Os batistas são congregacionais em sua estrutura eclesiológica, possuem menos oficiais e não possuem uma visão sacramental do batismo e da ceia, que são ordenanças e não sacramentos. A ceia é somente um memorial e juntamente com o batismo são sinais e não selos ou meios de graça, e são administrados de uma forma diferente, principalmente em relação a rejeição do batismo infantil tão característico aos presbiterianos.
Batistas creem que a igreja é composta somente por pessoas regeneradas e não aceitam que a igreja visível seja composta dos cristãos e seus filhos, mas somente daqueles que creem.
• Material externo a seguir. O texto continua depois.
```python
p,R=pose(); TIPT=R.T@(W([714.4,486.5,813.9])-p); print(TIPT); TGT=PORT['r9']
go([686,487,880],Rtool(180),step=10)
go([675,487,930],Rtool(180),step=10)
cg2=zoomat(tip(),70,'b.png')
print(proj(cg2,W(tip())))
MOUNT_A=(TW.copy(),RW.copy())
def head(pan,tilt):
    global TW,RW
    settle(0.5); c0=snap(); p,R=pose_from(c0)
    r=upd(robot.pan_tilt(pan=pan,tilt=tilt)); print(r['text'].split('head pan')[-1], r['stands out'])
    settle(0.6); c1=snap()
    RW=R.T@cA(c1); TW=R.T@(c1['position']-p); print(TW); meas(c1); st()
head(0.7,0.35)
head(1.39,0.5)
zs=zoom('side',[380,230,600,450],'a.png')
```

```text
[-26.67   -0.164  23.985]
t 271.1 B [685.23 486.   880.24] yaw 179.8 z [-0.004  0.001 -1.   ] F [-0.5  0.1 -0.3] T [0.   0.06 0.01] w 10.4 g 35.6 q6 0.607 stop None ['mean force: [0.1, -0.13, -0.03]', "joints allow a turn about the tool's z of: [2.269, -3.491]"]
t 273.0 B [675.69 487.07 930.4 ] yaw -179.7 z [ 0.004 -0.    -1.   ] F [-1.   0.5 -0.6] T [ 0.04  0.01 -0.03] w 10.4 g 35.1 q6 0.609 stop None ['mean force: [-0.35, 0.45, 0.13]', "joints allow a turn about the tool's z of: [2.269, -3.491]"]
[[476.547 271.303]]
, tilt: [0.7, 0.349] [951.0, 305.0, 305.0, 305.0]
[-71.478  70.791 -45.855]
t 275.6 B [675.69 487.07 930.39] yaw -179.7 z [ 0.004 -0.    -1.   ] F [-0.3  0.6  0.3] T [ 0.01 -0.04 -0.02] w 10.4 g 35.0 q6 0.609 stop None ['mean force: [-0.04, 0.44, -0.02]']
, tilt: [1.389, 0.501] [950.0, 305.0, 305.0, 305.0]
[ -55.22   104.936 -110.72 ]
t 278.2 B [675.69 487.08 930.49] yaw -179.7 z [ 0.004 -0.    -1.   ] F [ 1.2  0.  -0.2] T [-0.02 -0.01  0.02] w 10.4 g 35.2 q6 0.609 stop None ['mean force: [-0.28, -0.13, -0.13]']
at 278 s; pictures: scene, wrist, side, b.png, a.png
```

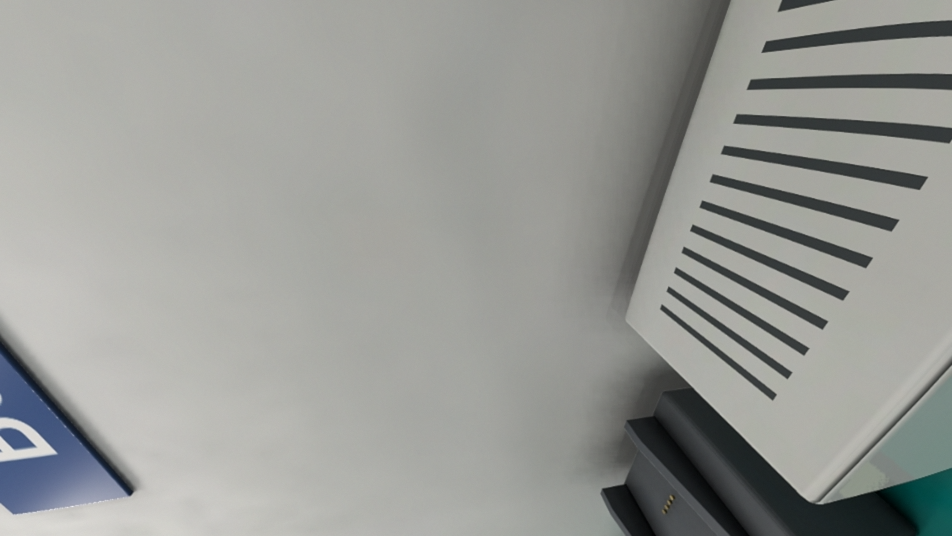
Não veem a correspondência entre o batismo neotestamentário e a circuncisão veterotestamentária, pois entendem os pactos de uma forma diferente. Batistas não defendem uma continuidade entre o Antigo e o Novo Testamento, sendo mais dispensacionalistas do que pactuais e consequentemente não creem na existência da igreja no Antigo Testamento.
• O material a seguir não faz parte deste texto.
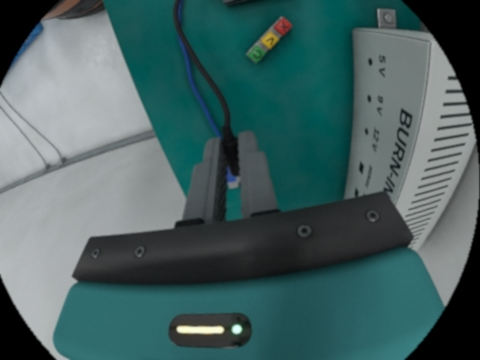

Isso tudo já seriam evidências suficientes para concluir que o batista não pode ser reformado. Calvino jamais confundiria uma igreja batista reformada com uma igreja inglesa reformada ou holandesa reformada. Se os batistas fossem reformados eles teriam que sustentar “a ideia da igreja visível, a natureza dos sacramentos e a prática do batismo infantil,”[9] afirma Smith.
Entretanto se faz necessário uma avaliação do termo “reformado”. A questão é se ser reformado implica uma concordância com Calvino em todas as áreas da teologia sistemática ou apenas uma concordância na soteriologia mantendo a eclesiologia tradicionalmente batista.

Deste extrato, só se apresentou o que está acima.